Monday, 16 September 2013

there's a grief that can't be spoken.

I've been staring at an empty page for a while now trying to think of a  profound, or beautiful way to put what I want to say but I think the only way I can do this justice is to just say exactly what I feel. Raw emotions, no edits, no glossing feelings over to make me look slightly less unhinged. What I'm writing is straight from the empty space where piece of my heart - that was taken away from me six years ago - used to be.

At the age of seventeen, I'd lost quite a number of people to death. But none of them could prepare me for the biggest loss of my life. There isn't a manual to tell you how to grieve, or how to cope with the loss of a loved one. I wish there was, it would make life so much easier. But that's life isn't it? Experiencing life and experiencing death. 

Nothing could have prepared me, it wasn't an expected death, not that I think that makes it any easier. No amount of time or words would have relieved or numbed the pain even in the slightest fraction. 

We spent an excruciatingly long night camped out in a tiny relatives room on 3 small sofas praying for a miracle, for the medicine to work, for anything.

But no amount of praying or wishing or hoping could have changed the outcome, the next morning, the words "there's nothing more we can do" were spoken, and the world that I knew was altered forever.

They removed the monitors and machinery keeping him alive and I held his hand and whispered in his ear. I can still feel his hand, how it felt that morning. It was different to every other time I had held his hand, this time it was lifeless, it still dwarfed my tiny hands and I knew this was the last time I was ever going to see him alive and feel the complete security and warmth that I felt every time that I grabbed his hand.

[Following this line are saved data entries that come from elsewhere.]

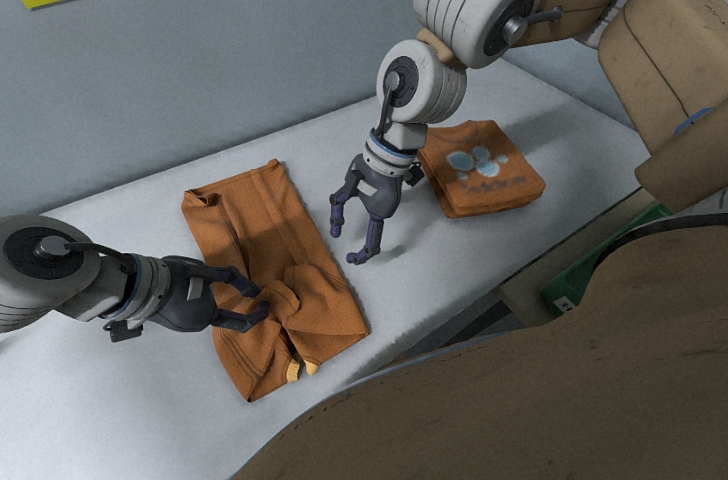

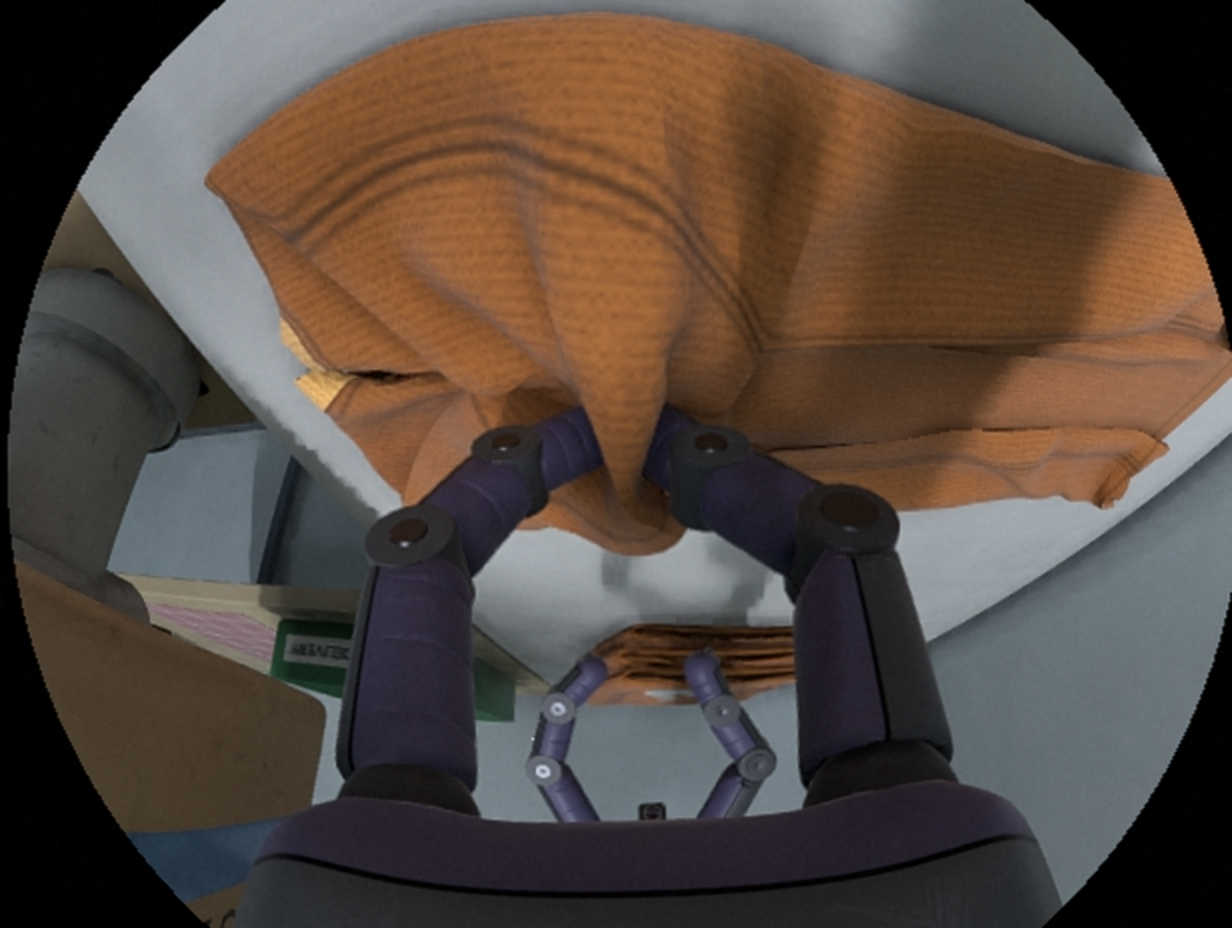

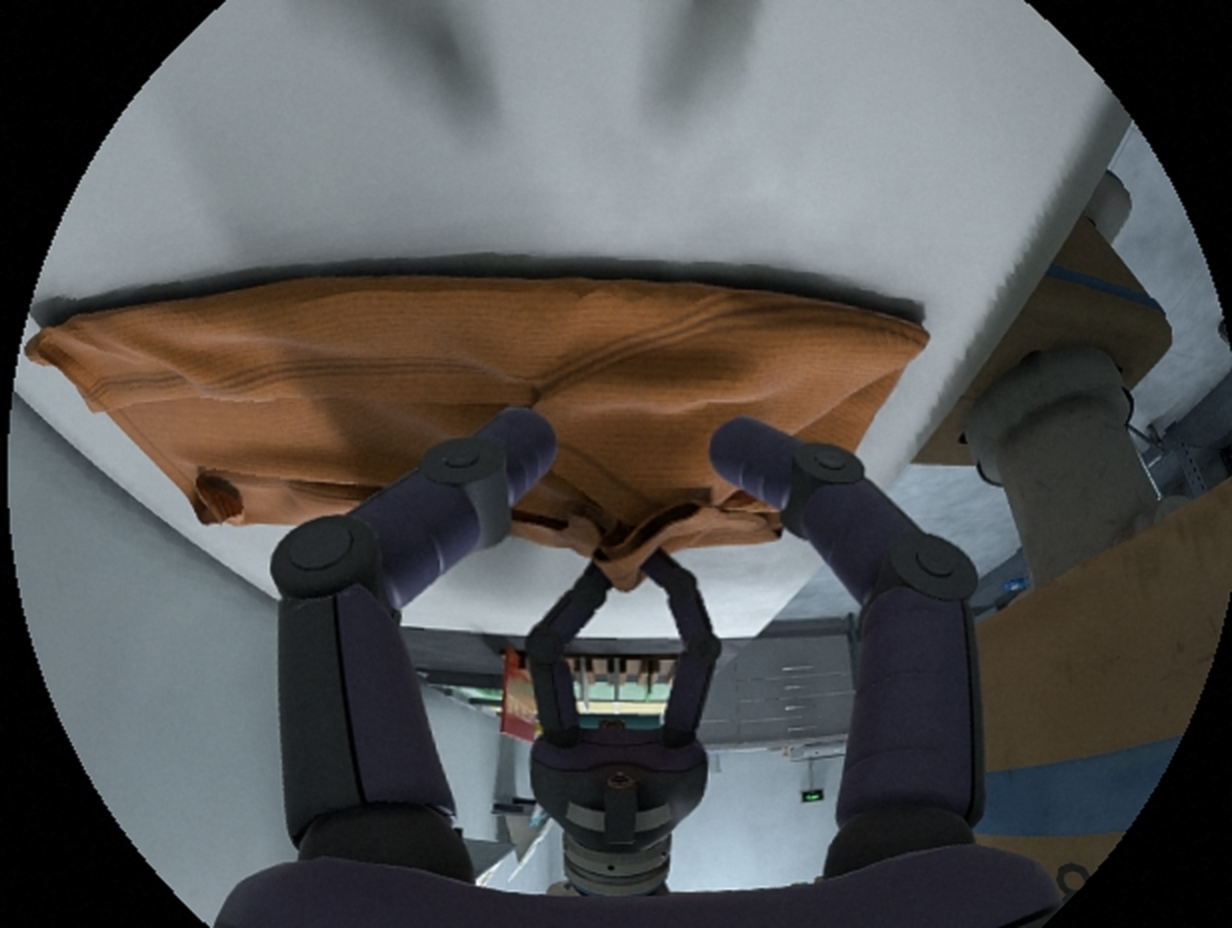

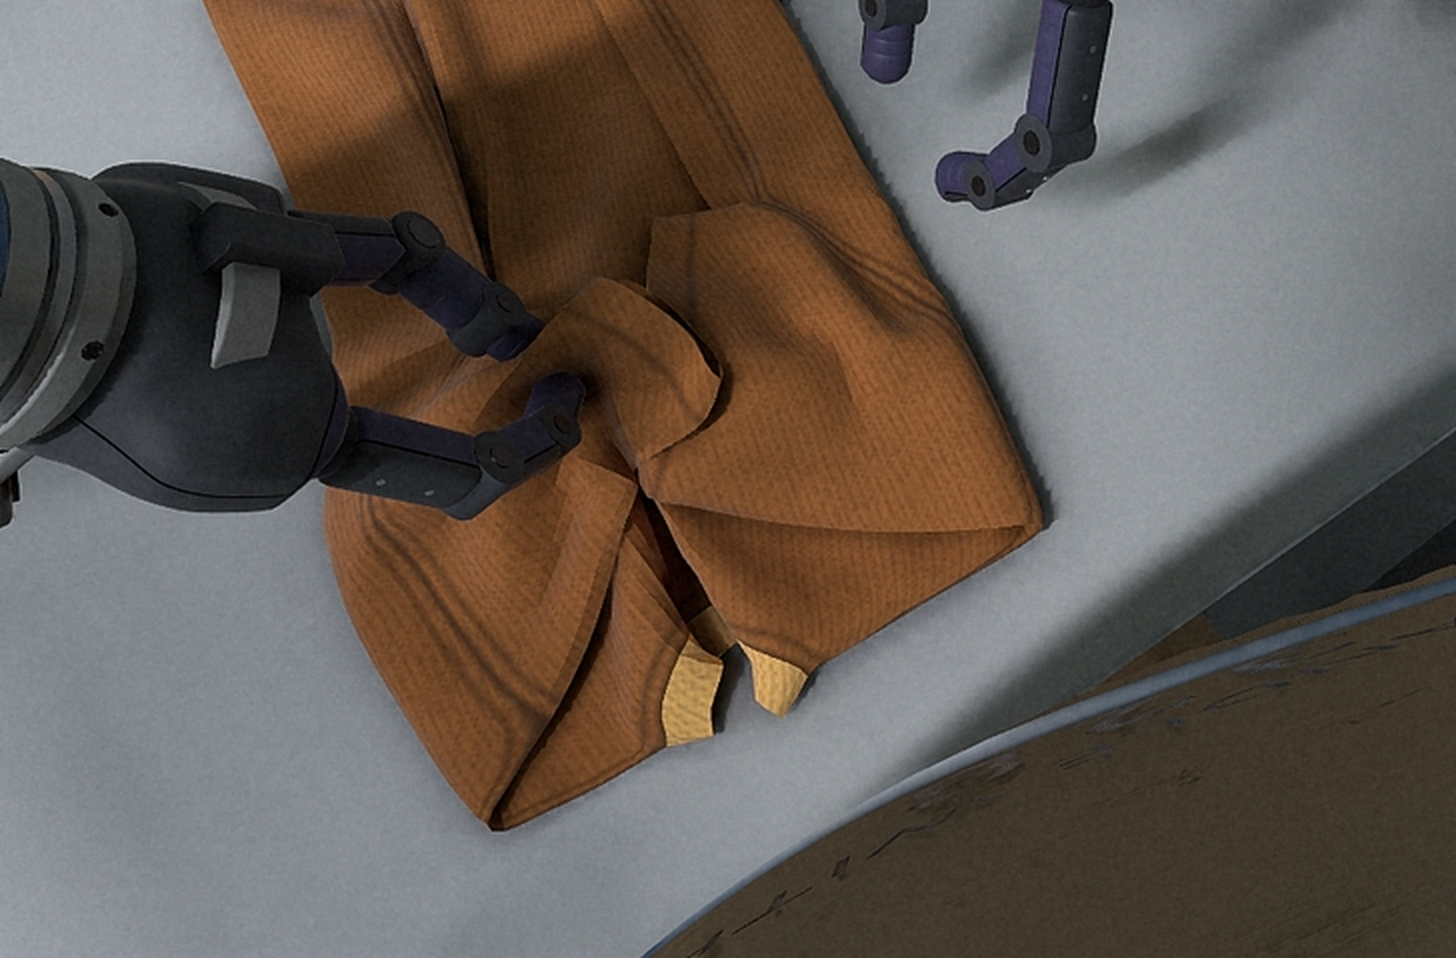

It didn't take very long, I suppose it never does. You remove the machine keeping the body alive, because the  body can't keep itself alive, and it's a waiting game of how long it can sustain itself before finally giving in. It was twenty minutes or so. I say it wasn't enough, but what amount of time would have been enough? 

I felt it instantly, a gaping hole was punched through my chest, my legs were no longer able to hold me and I fell to the floor. I'm still there now. 

I can visualise it all as though it was yesterday. And it does feel like yesterday, sometimes I hate the way my brain holds onto every painful detail, it makes the flashbacks and nightmares a lot more hard to recover from.

The pain in my chest that he left has become a normal sensation now. I don't think it will ever disappear. It aches, it burns, it hurts. This is my life now, a world in which he doesn't exist. 

It was an indescribable loss and I'm not going to sit here and try and find a collection of words that can't  even remotely articulate the emotions correctly.

One thing I can say, is that there have been times when I have felt his presence around me. As ridiculous as that may sound, there are times when I've sense him behind me, or in the room with me. His scent floods my senses and I'm immediately comforted. There was even a period of time when I felt something sit on the end of my bed each night and move a framed photograph of him and I next to my bed from another side of the room. Make of that what you will. But I take that as a sign that he still walks beside me. He may not be physically present, but for as long as I am living, he remains at my side, in my heart, and in my soul. 

I wish I could attest that "time heals everything" maybe it does. Time, that little paradox; running out by the second but on an indefinite infinite span. I have yet to be healed by time. But I have hope that I will. 

So, as we approach the night that six years ago changed my life forever. I am trying my hardest to remember the wonderful, beautiful, loving, inspirational person that he was. Not the huge gap that he left behind. I am who I am because he loved me, he taught me, he shaped me, he made me soar, and he was there when I fell.